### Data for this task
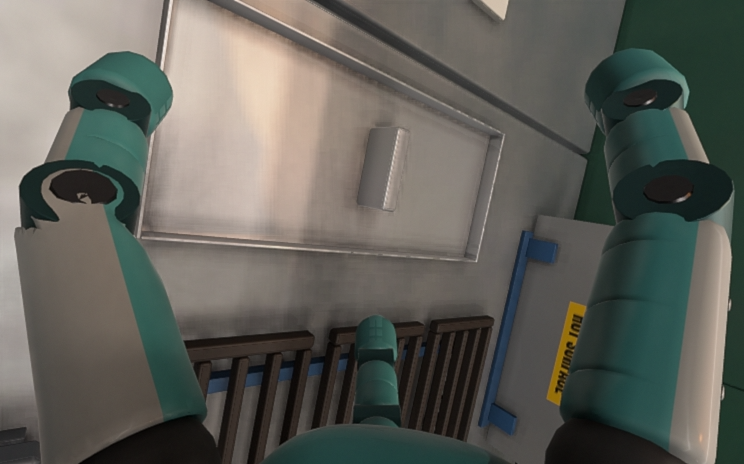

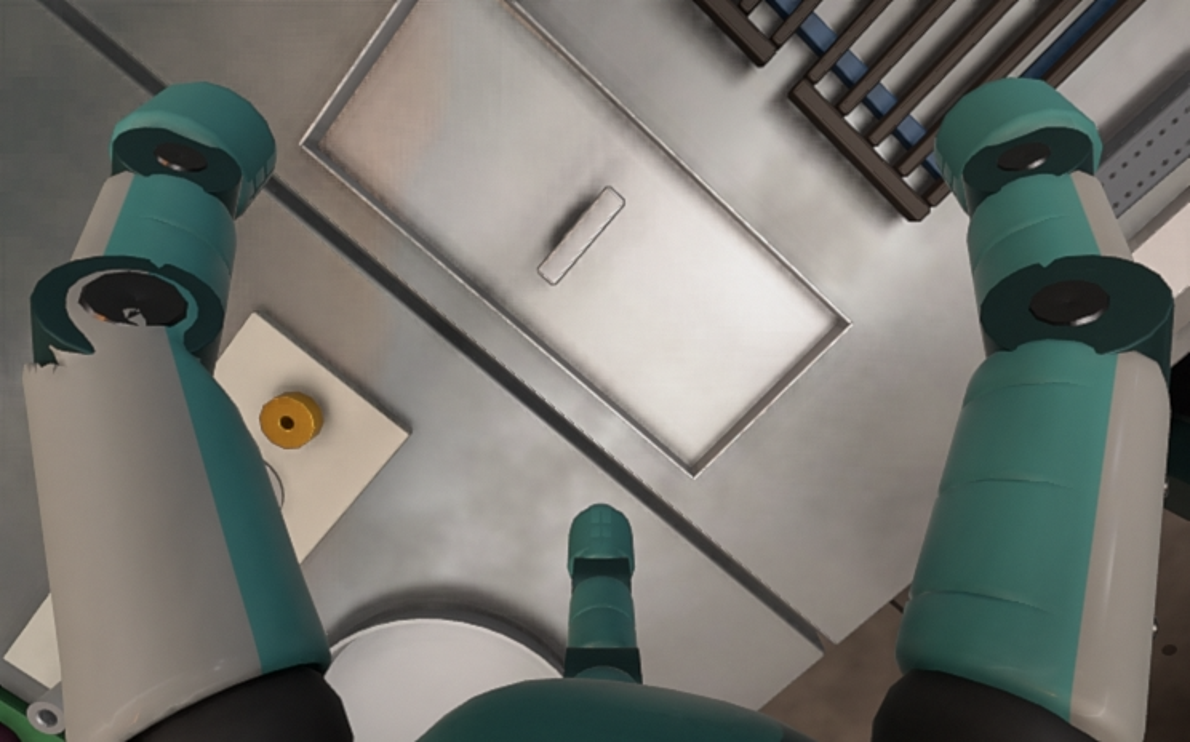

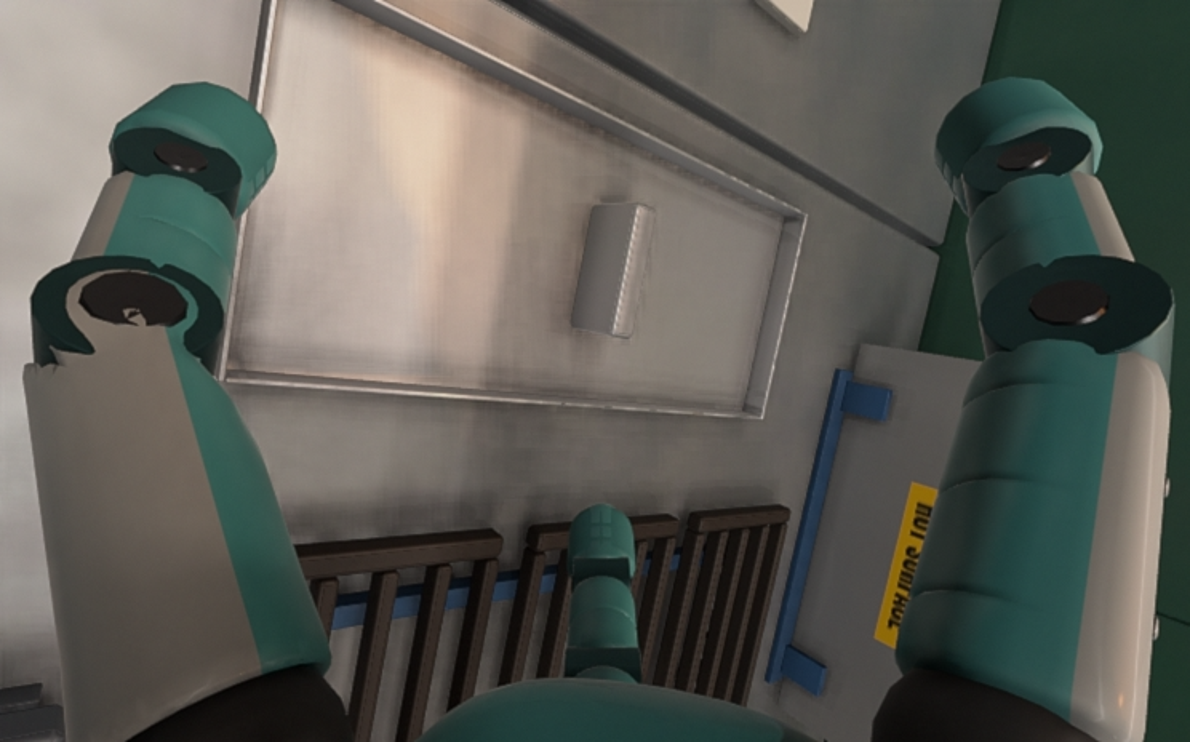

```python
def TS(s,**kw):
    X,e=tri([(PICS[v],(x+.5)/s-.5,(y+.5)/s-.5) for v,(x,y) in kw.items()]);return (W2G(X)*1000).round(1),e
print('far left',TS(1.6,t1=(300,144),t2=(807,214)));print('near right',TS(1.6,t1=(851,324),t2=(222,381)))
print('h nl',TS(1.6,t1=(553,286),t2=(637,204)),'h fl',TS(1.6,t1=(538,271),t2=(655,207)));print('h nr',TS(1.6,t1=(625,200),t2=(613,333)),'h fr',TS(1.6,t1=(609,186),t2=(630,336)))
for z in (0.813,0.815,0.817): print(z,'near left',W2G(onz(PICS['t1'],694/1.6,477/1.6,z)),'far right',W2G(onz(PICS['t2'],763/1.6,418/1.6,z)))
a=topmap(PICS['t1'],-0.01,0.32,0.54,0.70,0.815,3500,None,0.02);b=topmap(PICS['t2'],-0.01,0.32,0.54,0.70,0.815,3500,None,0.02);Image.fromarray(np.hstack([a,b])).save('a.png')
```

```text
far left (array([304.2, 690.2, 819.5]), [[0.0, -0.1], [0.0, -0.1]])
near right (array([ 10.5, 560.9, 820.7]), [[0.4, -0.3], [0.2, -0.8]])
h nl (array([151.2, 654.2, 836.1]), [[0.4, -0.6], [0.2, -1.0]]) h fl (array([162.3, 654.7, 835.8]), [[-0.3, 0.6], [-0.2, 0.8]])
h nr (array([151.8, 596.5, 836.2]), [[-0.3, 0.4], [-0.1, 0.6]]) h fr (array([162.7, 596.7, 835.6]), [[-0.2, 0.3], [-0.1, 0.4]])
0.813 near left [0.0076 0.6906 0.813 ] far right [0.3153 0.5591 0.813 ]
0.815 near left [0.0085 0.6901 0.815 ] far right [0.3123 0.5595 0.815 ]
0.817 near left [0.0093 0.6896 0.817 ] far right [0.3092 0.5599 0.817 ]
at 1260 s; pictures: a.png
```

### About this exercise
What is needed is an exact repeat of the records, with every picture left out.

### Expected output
```python
def TS(s,**kw):
    X,e=tri([(PICS[v],(x+.5)/s-.5,(y+.5)/s-.5) for v,(x,y) in kw.items()]);return (W2G(X)*1000).round(1),e
print('far left',TS(1.6,t1=(300,144),t2=(807,214)));print('near right',TS(1.6,t1=(851,324),t2=(222,381)))
print('h nl',TS(1.6,t1=(553,286),t2=(637,204)),'h fl',TS(1.6,t1=(538,271),t2=(655,207)));print('h nr',TS(1.6,t1=(625,200),t2=(613,333)),'h fr',TS(1.6,t1=(609,186),t2=(630,336)))
for z in (0.813,0.815,0.817): print(z,'near left',W2G(onz(PICS['t1'],694/1.6,477/1.6,z)),'far right',W2G(onz(PICS['t2'],763/1.6,418/1.6,z)))
a=topmap(PICS['t1'],-0.01,0.32,0.54,0.70,0.815,3500,None,0.02);b=topmap(PICS['t2'],-0.01,0.32,0.54,0.70,0.815,3500,None,0.02);Image.fromarray(np.hstack([a,b])).save('a.png')
```

```text
far left (array([304.2, 690.2, 819.5]), [[0.0, -0.1], [0.0, -0.1]])
near right (array([ 10.5, 560.9, 820.7]), [[0.4, -0.3], [0.2, -0.8]])
h nl (array([151.2, 654.2, 836.1]), [[0.4, -0.6], [0.2, -1.0]]) h fl (array([162.3, 654.7, 835.8]), [[-0.3, 0.6], [-0.2, 0.8]])
h nr (array([151.8, 596.5, 836.2]), [[-0.3, 0.4], [-0.1, 0.6]]) h fr (array([162.7, 596.7, 835.6]), [[-0.2, 0.3], [-0.1, 0.4]])
0.813 near left [0.0076 0.6906 0.813 ] far right [0.3153 0.5591 0.813 ]
0.815 near left [0.0085 0.6901 0.815 ] far right [0.3123 0.5595 0.815 ]
0.817 near left [0.0093 0.6896 0.817 ] far right [0.3092 0.5599 0.817 ]
at 1260 s; pictures: a.png
```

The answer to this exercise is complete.